Nature de la protection consulaire
Dès qu'il est informé de l'arrestation d'un Français par les autorités locales, le Consul sollicite auprès de celles-ci l'autorisation de lui rendre visite et s'assure ainsi que les lois locales en matière de protection des prisonniers et des droits de la défense sont appliquées (durée de la garde à vue par exemple). Il s'assure également des conditions matérielles de détention et d'accès aux soins médicaux en cas de besoin. Pendant la durée de l'arrestation le consul pourra, si le Français arrêté le souhaite, venir lui rendre visite et, sous réserve des règles pénitentiaires applicables localement, facilitera l'acheminement d'argent, d'effets personnels (limités) que ses proches souhaiteraient lui faire parvenir, ainsi que le traitement médical et les médicaments que pourrait requérir son état de santé. Les informations communiquées aux services consulaires concernant la situation des Français arrêtés ont un caractère confidentiel, conformément à la loi sur la protection de la vie privée. Si le Français arrêté le souhaite - et seulement dans ce cas - le Consul fera prévenir sa famille en France de sa situation.
Le Consul peut fournir au Français arrêté une liste d'avocats, francophones dans la mesure du possible, pour lui prêter une assistance judiciaire et le défendre. Dans tous les cas les honoraires de l'avocat sont à la charge de la personne arrêtée (ou à celle de ses proches). Les Français ne pouvant ou ne souhaitant pas rétribuer un avocat, pourront solliciter des autorités judiciaires locales le concours d'un avocat commis d'office, si une telle possibilité existe dans le droit du pays d'arrestation. Dans la mesure du possible, un agent consulaire sera observateur aux audiences du procès, pour s'assurer que le Français arrêté est assisté, si nécessaire, d'un traducteur et que les droits de la défense sont respectés.
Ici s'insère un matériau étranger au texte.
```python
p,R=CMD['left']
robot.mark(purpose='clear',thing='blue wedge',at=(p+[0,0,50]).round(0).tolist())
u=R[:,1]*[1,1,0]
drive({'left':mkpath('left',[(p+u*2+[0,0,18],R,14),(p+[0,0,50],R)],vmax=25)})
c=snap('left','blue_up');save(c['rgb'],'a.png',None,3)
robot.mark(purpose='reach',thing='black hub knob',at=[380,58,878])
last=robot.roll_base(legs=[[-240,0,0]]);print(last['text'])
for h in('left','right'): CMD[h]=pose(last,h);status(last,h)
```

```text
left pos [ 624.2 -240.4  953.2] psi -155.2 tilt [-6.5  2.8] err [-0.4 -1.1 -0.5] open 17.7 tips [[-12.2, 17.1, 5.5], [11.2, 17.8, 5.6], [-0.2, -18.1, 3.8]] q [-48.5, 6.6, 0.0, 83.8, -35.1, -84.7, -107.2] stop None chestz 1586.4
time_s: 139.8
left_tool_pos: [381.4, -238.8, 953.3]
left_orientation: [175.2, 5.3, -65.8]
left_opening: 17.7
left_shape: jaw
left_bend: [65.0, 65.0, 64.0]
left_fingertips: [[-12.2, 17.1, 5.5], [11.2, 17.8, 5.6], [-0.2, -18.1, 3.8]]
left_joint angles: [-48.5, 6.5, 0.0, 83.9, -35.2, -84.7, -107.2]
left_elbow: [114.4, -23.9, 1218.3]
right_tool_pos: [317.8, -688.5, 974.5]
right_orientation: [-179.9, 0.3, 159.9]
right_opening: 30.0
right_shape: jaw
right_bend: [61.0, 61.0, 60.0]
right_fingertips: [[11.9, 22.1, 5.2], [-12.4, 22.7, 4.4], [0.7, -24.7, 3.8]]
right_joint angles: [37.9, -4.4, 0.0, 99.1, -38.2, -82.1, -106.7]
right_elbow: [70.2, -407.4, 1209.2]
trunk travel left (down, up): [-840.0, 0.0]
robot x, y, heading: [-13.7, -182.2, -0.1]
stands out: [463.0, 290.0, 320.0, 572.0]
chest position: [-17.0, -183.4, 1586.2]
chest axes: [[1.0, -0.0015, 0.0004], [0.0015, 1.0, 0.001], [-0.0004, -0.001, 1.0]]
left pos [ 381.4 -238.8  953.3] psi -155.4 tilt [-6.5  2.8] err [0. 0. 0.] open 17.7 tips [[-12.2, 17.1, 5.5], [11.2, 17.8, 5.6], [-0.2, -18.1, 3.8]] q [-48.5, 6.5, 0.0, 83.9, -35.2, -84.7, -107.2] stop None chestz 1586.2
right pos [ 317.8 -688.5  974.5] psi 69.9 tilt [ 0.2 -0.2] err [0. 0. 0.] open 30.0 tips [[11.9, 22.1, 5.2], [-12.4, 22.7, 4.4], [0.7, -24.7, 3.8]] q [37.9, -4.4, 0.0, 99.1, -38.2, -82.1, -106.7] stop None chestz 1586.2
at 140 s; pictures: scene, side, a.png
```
Il ne peut cependant, en aucun cas, se substituer à un avocat pour assurer sa défense.
Si vous avez connaissance de l'arrestation à l'étranger d'un de vos proches de nationalité française, il est conseillé de prendre immédiatement contact avec le : Ministère des Affaires étrangères et européennes, Sous-direction de la Sécurité et de la Protection des Personnes.
Cette Sous-Direction vous conseillera sur les moyens d'aider votre proche, que ce soit pour lui envoyer de l'argent, des effets personnels, des médicaments, ou éventuellement pour lui rendre visite.
Retour en France
Le retour en France est la charge du Français arrêté (ou à celle de ses proches). Le consulat pourra communiquer les coordonnées d'associations susceptibles d'aider à la réinsertion en France.
Transfèrement
Lorsqu'il existe une convention de transfèrement de détenus entre l'Etat de condamnation et la France, les Français détenus à l'étranger peuvent présenter une demande de transfèrement auprès de l'Administration pénitentiaire de l'Etat dans lequel ils sont détenus en vue de finir d'exécuter leur peine en France. Il leur revient d'en informer le consul. En tout état de cause, le transfèrement ne peut avoir lieu qu'à certaines conditions, notamment que le jugement soit définitif, que le détenu se soit acquitté de ses obligations pécuniaires (amendes ...) dans l'Etat de condamnation, que les actes qui ont donné lieu à la condamnation dans le pays étranger constituent une infraction au regard de la législation française et que les autorités étrangères et françaises se soient mises d'accord sur le transfèrement.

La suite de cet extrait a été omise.